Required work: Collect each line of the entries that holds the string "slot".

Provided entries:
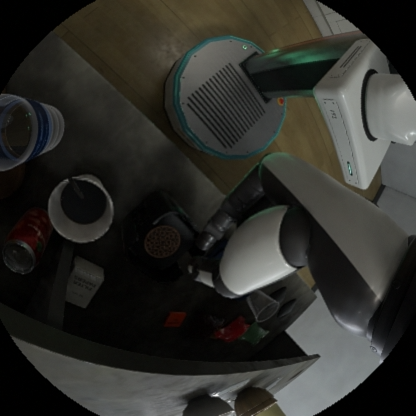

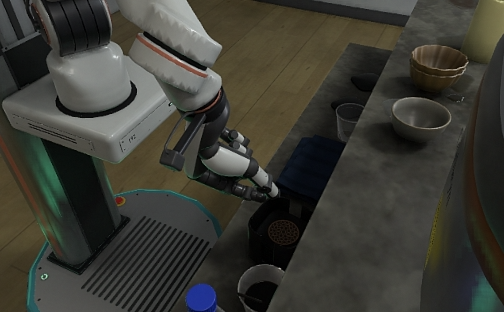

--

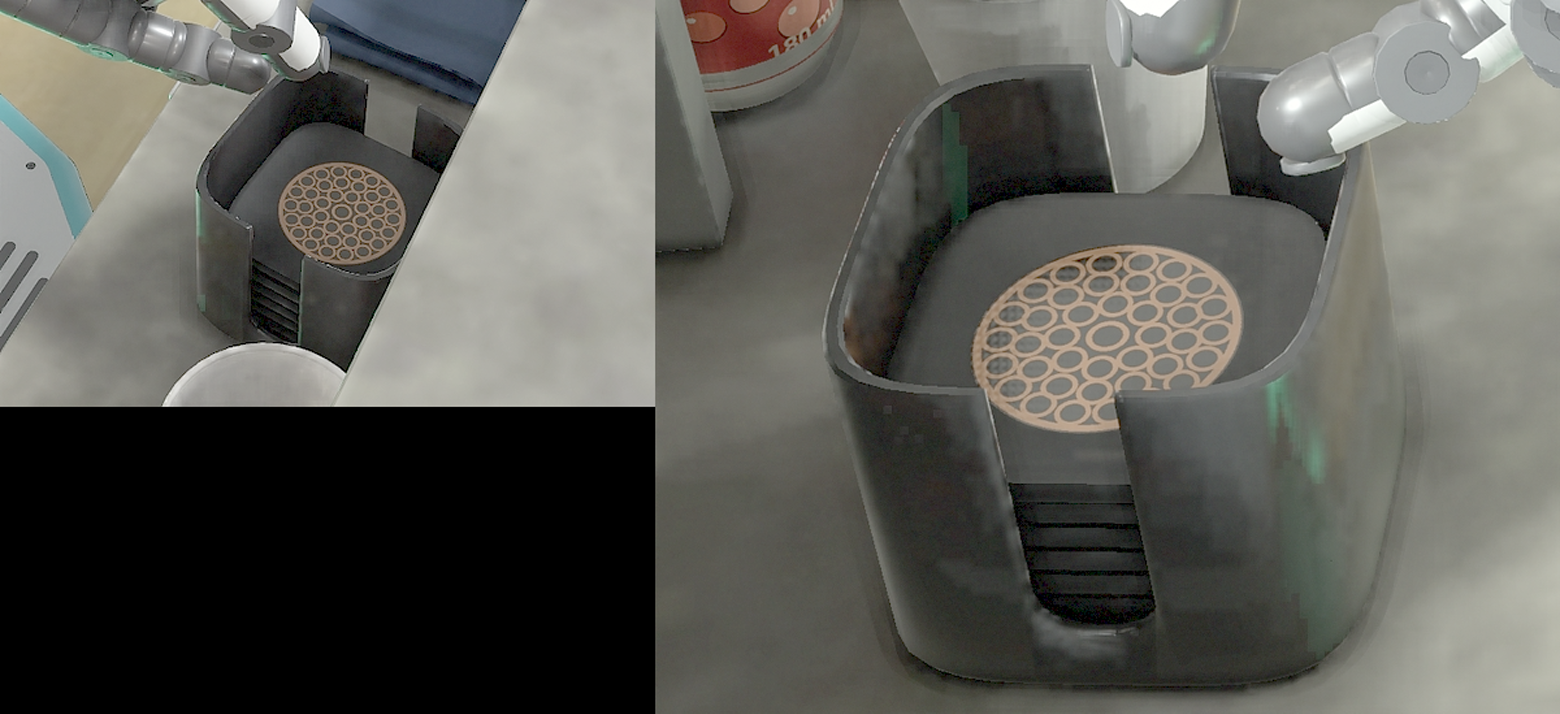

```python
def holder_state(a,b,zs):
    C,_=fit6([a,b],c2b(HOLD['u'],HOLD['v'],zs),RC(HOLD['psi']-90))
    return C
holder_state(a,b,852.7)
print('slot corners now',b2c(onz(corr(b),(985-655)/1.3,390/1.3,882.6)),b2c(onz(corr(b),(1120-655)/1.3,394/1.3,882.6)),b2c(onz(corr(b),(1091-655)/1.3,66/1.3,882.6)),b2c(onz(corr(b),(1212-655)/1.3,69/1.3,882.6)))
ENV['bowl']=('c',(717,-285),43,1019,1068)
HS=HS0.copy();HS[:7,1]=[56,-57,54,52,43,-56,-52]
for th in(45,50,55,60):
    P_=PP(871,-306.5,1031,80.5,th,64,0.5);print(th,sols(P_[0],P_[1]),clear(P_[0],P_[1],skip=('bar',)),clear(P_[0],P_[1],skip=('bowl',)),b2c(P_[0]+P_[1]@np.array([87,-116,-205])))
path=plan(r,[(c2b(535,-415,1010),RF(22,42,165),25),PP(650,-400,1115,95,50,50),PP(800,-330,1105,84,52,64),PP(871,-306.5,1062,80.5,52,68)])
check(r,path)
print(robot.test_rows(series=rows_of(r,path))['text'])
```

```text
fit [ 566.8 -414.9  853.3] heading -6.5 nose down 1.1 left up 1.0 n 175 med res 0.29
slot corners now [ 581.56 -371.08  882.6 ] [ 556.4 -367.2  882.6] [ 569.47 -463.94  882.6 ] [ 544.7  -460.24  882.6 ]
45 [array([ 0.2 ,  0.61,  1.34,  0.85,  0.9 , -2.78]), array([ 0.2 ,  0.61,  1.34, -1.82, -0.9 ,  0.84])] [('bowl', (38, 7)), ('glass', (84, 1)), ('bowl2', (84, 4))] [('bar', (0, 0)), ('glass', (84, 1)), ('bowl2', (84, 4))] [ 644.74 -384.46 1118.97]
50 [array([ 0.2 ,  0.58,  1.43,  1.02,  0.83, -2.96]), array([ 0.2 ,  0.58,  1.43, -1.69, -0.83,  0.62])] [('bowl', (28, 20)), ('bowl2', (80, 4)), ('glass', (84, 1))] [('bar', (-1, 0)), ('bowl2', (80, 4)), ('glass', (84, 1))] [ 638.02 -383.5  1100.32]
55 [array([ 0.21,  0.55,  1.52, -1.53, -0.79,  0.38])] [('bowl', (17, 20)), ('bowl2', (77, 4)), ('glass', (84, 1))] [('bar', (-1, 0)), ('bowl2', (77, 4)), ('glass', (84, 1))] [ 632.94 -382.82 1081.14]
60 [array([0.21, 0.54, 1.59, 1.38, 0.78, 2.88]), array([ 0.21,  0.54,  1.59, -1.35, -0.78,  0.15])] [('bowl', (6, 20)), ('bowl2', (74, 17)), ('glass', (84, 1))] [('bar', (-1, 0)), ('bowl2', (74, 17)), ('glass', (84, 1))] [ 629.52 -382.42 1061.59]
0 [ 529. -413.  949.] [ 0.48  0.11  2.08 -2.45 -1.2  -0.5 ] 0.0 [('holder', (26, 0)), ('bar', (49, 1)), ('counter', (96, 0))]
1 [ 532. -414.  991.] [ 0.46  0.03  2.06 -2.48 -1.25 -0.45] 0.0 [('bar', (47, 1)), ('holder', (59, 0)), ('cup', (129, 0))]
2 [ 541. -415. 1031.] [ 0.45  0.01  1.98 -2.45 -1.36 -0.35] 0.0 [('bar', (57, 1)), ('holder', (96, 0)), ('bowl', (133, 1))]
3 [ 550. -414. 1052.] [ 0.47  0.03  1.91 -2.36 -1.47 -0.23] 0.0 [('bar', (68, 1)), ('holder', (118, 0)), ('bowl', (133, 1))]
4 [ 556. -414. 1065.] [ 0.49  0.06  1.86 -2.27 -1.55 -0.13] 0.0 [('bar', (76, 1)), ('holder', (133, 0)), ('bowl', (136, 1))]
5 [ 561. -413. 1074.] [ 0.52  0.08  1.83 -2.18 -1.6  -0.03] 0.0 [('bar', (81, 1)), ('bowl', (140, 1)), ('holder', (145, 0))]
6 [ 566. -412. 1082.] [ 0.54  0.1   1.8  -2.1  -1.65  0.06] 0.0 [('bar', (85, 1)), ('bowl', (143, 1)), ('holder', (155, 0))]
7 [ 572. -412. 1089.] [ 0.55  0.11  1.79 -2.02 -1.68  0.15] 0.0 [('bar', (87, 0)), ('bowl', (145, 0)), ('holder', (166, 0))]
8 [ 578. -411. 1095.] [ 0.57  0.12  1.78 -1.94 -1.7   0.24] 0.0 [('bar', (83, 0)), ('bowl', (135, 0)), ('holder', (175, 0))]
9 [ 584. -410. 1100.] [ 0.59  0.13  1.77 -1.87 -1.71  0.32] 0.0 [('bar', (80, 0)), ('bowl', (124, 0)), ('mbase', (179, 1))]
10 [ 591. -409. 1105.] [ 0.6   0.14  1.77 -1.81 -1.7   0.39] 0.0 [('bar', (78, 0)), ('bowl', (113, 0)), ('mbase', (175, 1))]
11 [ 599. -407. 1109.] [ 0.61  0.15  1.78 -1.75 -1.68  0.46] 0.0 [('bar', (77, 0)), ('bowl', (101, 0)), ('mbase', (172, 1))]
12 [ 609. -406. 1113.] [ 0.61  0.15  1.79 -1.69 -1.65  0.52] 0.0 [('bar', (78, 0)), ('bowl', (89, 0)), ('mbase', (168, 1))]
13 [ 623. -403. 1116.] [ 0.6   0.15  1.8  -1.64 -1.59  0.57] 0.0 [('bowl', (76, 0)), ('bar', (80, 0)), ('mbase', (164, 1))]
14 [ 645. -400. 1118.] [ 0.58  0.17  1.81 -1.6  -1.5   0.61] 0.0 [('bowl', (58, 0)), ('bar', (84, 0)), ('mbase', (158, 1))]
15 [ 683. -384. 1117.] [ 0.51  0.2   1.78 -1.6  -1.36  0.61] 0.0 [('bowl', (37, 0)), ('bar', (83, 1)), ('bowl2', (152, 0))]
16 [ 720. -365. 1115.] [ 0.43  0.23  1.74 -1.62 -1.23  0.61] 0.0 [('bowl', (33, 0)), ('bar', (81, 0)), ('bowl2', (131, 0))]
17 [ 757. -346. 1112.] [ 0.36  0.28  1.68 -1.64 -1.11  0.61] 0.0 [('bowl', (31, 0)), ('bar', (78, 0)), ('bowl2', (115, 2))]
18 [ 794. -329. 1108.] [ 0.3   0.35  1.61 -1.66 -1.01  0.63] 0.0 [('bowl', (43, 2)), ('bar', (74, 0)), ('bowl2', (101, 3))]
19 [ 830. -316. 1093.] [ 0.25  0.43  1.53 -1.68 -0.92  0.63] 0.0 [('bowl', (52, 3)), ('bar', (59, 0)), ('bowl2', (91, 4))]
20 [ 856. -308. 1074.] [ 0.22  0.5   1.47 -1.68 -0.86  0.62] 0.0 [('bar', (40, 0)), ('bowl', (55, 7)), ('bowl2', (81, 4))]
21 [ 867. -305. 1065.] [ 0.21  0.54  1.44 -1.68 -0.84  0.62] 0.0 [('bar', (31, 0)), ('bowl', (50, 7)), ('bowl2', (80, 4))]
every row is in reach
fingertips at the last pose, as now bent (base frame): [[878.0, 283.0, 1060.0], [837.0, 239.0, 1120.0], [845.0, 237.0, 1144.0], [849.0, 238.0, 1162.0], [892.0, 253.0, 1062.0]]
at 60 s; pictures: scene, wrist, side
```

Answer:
print('slot corners now',b2c(onz(corr(b),(985-655)/1.3,390/1.3,882.6)),b2c(onz(corr(b),(1120-655)/1.3,394/1.3,882.6)),b2c(onz(corr(b),(1091-655)/1.3,66/1.3,882.6)),b2c(onz(corr(b),(1212-655)/1.3,69/1.3,882.6)))
slot corners now [ 581.56 -371.08  882.6 ] [ 556.4 -367.2  882.6] [ 569.47 -463.94  882.6 ] [ 544.7  -460.24  882.6 ]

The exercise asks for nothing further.